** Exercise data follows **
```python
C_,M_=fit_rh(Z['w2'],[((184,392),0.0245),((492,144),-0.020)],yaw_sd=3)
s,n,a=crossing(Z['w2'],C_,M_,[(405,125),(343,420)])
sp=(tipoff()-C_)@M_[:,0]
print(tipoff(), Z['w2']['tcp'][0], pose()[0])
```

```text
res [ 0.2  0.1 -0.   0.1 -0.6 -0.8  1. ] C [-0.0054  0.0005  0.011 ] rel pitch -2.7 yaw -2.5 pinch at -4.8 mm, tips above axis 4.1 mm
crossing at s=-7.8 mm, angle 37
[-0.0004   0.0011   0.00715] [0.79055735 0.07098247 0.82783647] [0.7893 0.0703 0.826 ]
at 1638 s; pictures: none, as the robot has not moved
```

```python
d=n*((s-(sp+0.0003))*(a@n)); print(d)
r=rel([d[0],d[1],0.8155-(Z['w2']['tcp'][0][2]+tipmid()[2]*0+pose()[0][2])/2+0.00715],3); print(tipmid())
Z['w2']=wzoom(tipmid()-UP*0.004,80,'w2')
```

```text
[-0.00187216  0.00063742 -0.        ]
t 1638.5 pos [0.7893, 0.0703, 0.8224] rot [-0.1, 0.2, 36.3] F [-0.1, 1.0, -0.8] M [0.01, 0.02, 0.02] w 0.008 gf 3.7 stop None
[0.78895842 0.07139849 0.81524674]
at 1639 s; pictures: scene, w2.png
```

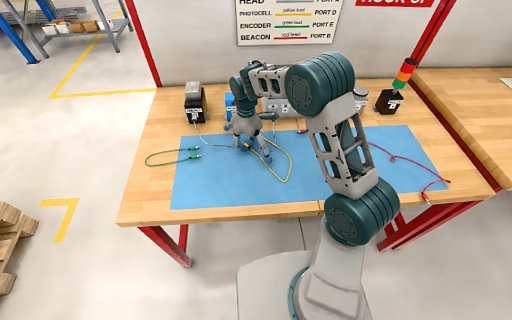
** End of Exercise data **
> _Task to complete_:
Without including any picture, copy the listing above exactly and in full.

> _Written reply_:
```python
C_,M_=fit_rh(Z['w2'],[((184,392),0.0245),((492,144),-0.020)],yaw_sd=3)
s,n,a=crossing(Z['w2'],C_,M_,[(405,125),(343,420)])
sp=(tipoff()-C_)@M_[:,0]
print(tipoff(), Z['w2']['tcp'][0], pose()[0])
```

```text
res [ 0.2  0.1 -0.   0.1 -0.6 -0.8  1. ] C [-0.0054  0.0005  0.011 ] rel pitch -2.7 yaw -2.5 pinch at -4.8 mm, tips above axis 4.1 mm
crossing at s=-7.8 mm, angle 37
[-0.0004   0.0011   0.00715] [0.79055735 0.07098247 0.82783647] [0.7893 0.0703 0.826 ]
at 1638 s; pictures: none, as the robot has not moved
```

```python
d=n*((s-(sp+0.0003))*(a@n)); print(d)
r=rel([d[0],d[1],0.8155-(Z['w2']['tcp'][0][2]+tipmid()[2]*0+pose()[0][2])/2+0.00715],3); print(tipmid())
Z['w2']=wzoom(tipmid()-UP*0.004,80,'w2')
```

```text
[-0.00187216  0.00063742 -0.        ]
t 1638.5 pos [0.7893, 0.0703, 0.8224] rot [-0.1, 0.2, 36.3] F [-0.1, 1.0, -0.8] M [0.01, 0.02, 0.02] w 0.008 gf 3.7 stop None
[0.78895842 0.07139849 0.81524674]
at 1639 s; pictures: scene, w2.png
```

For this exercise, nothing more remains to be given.